ちなみ自分は人にやってもらう全身マッサージは生まれて初めて。やられている間は気持ちよく時間があっという間に過ぎたが、これで体に効果が如実に現れたかどうかは悲しいかなよくわからない。まあ、わからないくらいだからまだまだマッサージのいらない体だということなのだろう。ただし、確実なのは腹だけは減ったということ。カミさんによると背中を押すマッサージは胃も圧迫するので腹が減るものらしい。これで晩飯の準備は整った。

 一旦宿に戻って荷物を置き深水歩へ。晩飯を蛇にするというわけではない。今日は雨も降らなかったことだし昨日行けなかった店に行くことにする。深水歩の駅から歩いて10分ほど。繁華街から離れた閑散とした通りにその店があった。レストランガイドでは大牌檔にカテゴライズされていたが、実際行ってみると外のテーブルはわずかでメインは店内である。なんだ、これなら昨日でも大丈夫だったな。席に通されてメニューを見ると写真付き英語付きさらに一部日本語付きという親切さ。これならなんの心配もなく好物をホイホイと注文していく。ちなみに飲食店の競争が激しい香港ではメディアなどで紹介されると前面に押し出す感があるが、ここも例外ではなくメニューの真ん中に香港で有名なグルメおじさん蔡瀾と、前回カミさんに「蛭子さんにそっくり」と認定されたスターシェフ梁文韜による紹介文が挟んであった。

↑どれくらい閑散としているかというとこれくらい。

 まずやってきたのはつまみに頼んだ生サルボ貝のしょうゆ漬け。これがまたビールによく合うのだ。生ゆえに開けづらい貝を無心で開け貪り食う。貝好き冥利につきる瞬間である。その他頼んだのはローストポークに揚げスペアリブ、カエルの土鍋炊きに青菜炒めとシンプルなチャーハン。ここもハズレなしのうまさで大満足して重い体を引きずり宿まで帰る。

↑この店、日本の食器を多用していました。このサルボ貝の醤油漬けはうな重とかに使う重箱に入ってきました。

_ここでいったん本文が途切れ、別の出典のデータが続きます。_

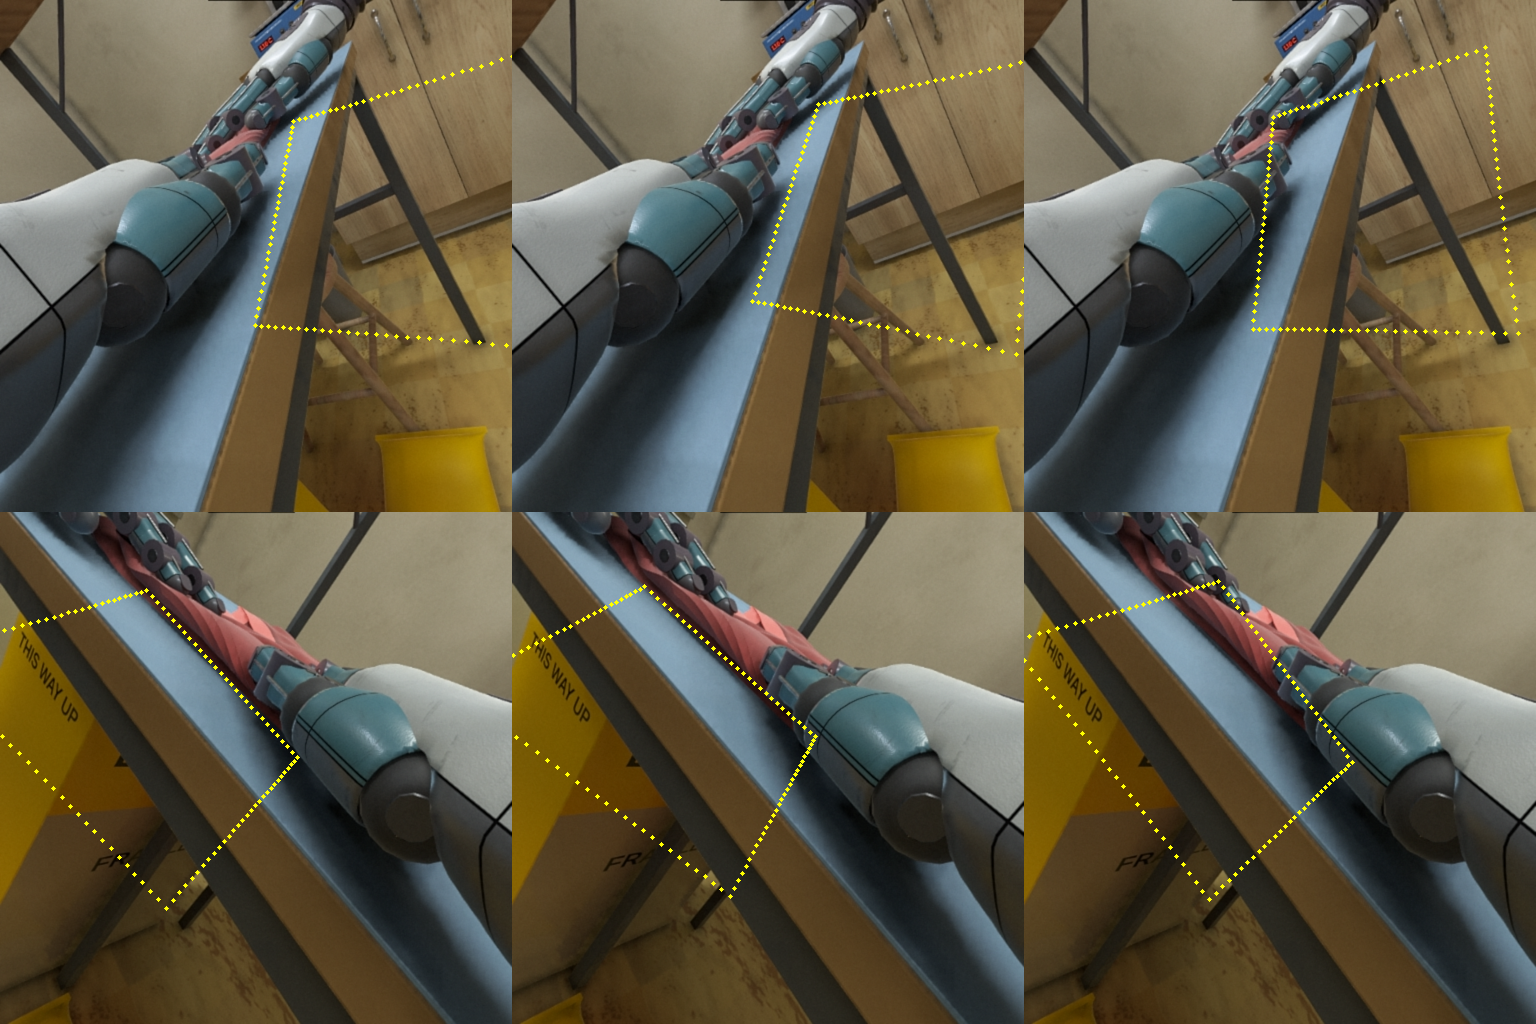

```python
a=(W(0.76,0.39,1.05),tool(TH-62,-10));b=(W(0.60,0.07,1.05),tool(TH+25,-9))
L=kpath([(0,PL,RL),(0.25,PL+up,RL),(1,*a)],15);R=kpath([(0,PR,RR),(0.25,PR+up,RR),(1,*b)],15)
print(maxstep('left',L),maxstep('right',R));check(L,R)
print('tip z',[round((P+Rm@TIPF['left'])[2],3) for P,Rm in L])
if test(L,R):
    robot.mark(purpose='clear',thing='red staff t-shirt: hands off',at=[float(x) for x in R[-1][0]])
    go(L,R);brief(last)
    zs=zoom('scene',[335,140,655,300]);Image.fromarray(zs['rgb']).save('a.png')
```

 部屋に戻ってシャワーを浴びる前にもう一杯と最上階のバーで百万ドルの夜景をつまみにウイスキーを傾けてから部屋に戻って本日の行動は終了。今日は実に充実した1日だった。

↑今回もこの夜景を堪能してしまいました。しかも酔ってもベッドまでは下の階に降りるだけ。
5月5日(木)
 昨日と同じ朝の7時に目を覚まして今日も朝飯を求めて外へ。昨日が飲茶だから今日は当然お粥、でも今回の宿は九龍。中環の羅富記までは遠いので事前に尖沙咀から佐敦の間でお粥屋を探しておいた。よくよく見返してみると目的の店はまたしても廟街の近く、一昨日もここに来ているのに気づかないとは注意力散漫だなぁ。入るとすでに結構な人たちがお粥をすすっている。ここの家の子だろう、制服姿の子供もいてしばらくすると学校に向かっていった。なんともローカル感の強い店なのだ。

↑香港の場合、宿を決めたら近くのお粥屋をリサーチしておくと朝飯に困りません。

 ここにはカエル粥もあったがカエルなら昨日食べたのでここはオーソドックスに皮蛋痩肉粥に。レタスも盛られヘルシーなお粥は具沢山でどれだけ食べ進んでも具がなくなることがないくらい。大変満足して外に出る。宿のチェックアウトまではまだ時間があるがあまりに遠くまで行くほどではないのでカントンロードまで出て尖沙咀まで帰り、さらにそのまま九龍公園を散策する。都心の真ん中の公園としては広い方で敷地内には鳥園もあれば香港漫画のキャラクターのオブジェも設置されていた。

↑九龍公園の一角にある”Avenue of Comic Stars”香港マンガのキャラクターたちの立像が並んでいます。スタイルは、まあいろいろ。

 そして香港の公園といえば思い浮かぶ太極拳をするじいさんばあさんも集団でこそいなかったが公園中にまばらに点在していた。涼しい空気が最初は気持ちよかったが、歩いているうちに陽も出てきてかなり暑い。この旅行中で最も天気のいい日だ。さすがに汗ビッショリになった所で宿に戻りシャワーを浴びて荷造りをして宿をチェックアウト。そのまま空港へ向かった。

↑都会のオアシス、九龍公園。忙しいはずの香港もここは時間がゆっくりと過ぎていきます。

 早々にチェックインを済ませ出国してから香港で最後の食事。今回は潮州料理も食べたかったが、ここでおあつらえ向きに潮州料理の店がありここで潮州十大菜の一つガチョウの醤油煮とサテ牛肉河粉を食べる。今回は食事に関しては大変充実したものとなった。ほどなくして搭乗時間になり席を確認すると普通のエコノミークラスよりも明らかに席が豪華だ。どうやらプレミアムエコノミーの席のようだが座っていいというのであれば文句は言わない。少々快適なフライトが期待できそうだ。